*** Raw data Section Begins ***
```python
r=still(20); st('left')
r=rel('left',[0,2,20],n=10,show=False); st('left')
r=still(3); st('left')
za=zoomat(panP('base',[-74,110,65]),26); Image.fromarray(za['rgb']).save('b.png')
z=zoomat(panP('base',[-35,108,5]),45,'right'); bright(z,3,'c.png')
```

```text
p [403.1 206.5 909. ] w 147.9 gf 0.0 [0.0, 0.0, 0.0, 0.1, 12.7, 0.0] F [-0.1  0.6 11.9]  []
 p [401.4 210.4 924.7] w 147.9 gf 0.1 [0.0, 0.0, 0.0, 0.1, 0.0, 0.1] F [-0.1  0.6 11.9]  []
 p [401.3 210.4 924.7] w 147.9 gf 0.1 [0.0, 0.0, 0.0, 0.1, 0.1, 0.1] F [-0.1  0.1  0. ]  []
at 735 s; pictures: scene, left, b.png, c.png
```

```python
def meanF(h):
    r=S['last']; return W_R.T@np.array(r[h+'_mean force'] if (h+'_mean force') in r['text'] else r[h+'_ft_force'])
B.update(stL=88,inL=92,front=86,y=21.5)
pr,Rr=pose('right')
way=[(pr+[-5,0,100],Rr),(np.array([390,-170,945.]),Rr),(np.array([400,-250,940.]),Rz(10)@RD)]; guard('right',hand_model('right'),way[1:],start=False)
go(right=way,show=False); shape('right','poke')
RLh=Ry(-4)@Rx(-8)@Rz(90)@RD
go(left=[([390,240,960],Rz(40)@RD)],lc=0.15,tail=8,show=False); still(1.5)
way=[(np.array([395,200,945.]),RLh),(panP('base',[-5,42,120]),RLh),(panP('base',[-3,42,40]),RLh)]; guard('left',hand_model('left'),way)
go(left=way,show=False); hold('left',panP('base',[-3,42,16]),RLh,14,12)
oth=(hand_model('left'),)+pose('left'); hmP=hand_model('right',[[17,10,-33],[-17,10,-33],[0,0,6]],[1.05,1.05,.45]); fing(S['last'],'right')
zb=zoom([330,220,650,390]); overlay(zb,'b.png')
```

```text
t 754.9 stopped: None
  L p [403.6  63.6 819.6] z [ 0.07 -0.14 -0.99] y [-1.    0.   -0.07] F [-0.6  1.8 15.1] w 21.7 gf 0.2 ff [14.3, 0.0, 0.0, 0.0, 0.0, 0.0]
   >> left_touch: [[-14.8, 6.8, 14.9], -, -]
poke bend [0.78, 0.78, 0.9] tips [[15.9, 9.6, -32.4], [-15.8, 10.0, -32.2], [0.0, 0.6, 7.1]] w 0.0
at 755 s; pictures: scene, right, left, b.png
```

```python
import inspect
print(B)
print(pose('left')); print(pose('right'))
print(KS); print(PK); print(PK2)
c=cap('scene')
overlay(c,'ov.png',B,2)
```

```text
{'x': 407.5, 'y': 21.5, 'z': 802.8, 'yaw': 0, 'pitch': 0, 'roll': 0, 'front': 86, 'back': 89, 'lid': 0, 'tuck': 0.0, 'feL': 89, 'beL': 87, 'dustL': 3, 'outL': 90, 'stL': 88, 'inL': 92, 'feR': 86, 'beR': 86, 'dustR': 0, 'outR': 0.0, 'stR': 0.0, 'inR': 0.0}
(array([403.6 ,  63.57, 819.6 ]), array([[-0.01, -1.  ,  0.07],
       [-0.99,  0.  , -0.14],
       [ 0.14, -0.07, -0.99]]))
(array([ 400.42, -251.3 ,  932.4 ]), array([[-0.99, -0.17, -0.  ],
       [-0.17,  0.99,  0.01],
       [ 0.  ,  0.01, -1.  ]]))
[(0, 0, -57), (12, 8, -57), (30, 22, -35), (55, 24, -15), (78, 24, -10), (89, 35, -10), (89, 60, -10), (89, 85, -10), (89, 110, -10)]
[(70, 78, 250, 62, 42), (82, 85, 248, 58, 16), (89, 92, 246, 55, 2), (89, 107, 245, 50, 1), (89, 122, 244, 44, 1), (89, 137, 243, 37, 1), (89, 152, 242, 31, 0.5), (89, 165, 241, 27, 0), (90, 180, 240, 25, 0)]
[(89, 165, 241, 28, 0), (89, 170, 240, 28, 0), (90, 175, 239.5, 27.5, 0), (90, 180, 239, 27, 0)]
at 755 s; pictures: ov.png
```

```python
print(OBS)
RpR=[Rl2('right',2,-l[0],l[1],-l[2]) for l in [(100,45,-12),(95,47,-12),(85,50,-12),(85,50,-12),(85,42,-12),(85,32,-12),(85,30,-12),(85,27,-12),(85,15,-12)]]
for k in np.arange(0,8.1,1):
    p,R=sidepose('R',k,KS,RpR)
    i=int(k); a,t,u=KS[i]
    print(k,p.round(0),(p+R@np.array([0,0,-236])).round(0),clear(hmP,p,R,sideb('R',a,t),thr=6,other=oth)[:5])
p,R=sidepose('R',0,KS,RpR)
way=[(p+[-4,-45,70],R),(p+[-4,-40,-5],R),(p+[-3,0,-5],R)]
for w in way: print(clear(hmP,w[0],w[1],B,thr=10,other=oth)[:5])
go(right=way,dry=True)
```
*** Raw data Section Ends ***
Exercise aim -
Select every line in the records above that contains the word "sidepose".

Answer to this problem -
    p,R=sidepose('R',k,KS,RpR)
p,R=sidepose('R',0,KS,RpR)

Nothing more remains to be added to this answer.